In late June, Broward County, Florida, placed some communities under quarantine to address sightings of an invasive pest, CNN reports. According to a map provided by the Florida Department of Agriculture and Consumer Services (FDACS), two zones in the Miramar area will need treatment to get rid of giant African land snails.
Giant African land snails are an invasive, destructive, and sometimes dangerous snail species that has, unfortunately, been introduced in many habitats worldwide. The species was one of the factors that drove Tahiti’s Partula snail to extinction in the wild.
Now, these snails have been spotted in Broward County, so local officials are taking action to eliminate them, CNN reports. The Florida Department of Agriculture and Consumer Services announced a quarantine zone in the southeast area of the county that makes it illegal to move snails, plants, compost, and yard waste into or out of the affected area.
Meanwhile, the department said in a news release that it would apply snail baits to two affected areas to kill the invasive animals. CNN assures readers that the type of pesticide being used, metaldehyde, is specific to mollusks and approved for residential use.
Why are African land snails worrisome?
CNN explains that the giant African land snail is surprisingly dangerous for such a small and slow-moving creature. According to the FDACS, the snail is “one of the most damaging snails in the world, consuming at least 500 different types of plants,”

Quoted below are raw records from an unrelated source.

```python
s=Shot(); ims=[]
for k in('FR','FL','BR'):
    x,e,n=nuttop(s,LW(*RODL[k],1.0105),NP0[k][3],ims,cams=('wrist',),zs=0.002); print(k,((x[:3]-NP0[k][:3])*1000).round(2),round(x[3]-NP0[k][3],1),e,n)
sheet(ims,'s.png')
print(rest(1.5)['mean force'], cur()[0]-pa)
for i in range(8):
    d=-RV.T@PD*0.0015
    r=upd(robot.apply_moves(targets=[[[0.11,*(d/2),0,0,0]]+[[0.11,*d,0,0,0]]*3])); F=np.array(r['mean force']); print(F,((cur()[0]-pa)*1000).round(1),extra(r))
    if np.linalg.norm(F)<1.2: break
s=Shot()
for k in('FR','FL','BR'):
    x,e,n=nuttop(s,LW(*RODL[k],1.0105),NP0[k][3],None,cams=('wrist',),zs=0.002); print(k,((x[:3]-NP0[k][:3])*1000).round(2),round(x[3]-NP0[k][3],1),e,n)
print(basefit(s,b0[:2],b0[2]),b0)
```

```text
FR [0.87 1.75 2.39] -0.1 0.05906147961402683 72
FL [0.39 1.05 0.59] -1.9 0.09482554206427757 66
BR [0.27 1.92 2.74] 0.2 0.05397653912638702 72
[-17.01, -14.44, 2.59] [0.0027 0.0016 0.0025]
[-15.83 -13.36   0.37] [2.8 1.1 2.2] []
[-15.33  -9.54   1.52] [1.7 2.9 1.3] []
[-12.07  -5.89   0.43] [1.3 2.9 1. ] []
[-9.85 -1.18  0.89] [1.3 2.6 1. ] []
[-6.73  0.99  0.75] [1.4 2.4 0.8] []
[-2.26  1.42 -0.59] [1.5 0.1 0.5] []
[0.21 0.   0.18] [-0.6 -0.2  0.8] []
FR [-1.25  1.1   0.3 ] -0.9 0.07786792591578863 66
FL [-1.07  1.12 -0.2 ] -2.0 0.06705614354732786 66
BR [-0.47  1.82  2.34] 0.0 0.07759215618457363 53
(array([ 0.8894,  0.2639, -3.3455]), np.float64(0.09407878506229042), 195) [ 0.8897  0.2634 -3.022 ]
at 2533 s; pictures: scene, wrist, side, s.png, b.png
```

While primarily known for damaging crops, it can also eat through plastic and stucco and has a shell sharp and strong enough to pop a tire if a car runs over it.
Worst, though, these snails also carry parasites that affect humans. Quoting both the Department of Agriculture and the CDC, CNN explains that “rat lungworm” causes dangerous swelling in the brain and spinal cord, a condition called meningitis.
What can local residents do to help?
The most important step Florida residents can take is to respect the quarantine zone and avoid transporting plants, vegetables, and garden waste — even if you think they’re clean.
Also, be on the lookout for fist-sized brown snails. You can report sightings to the Florida Department of Agriculture & Consumer Services. Try to get a picture of the snail if possible to help with identification, but don’t touch it.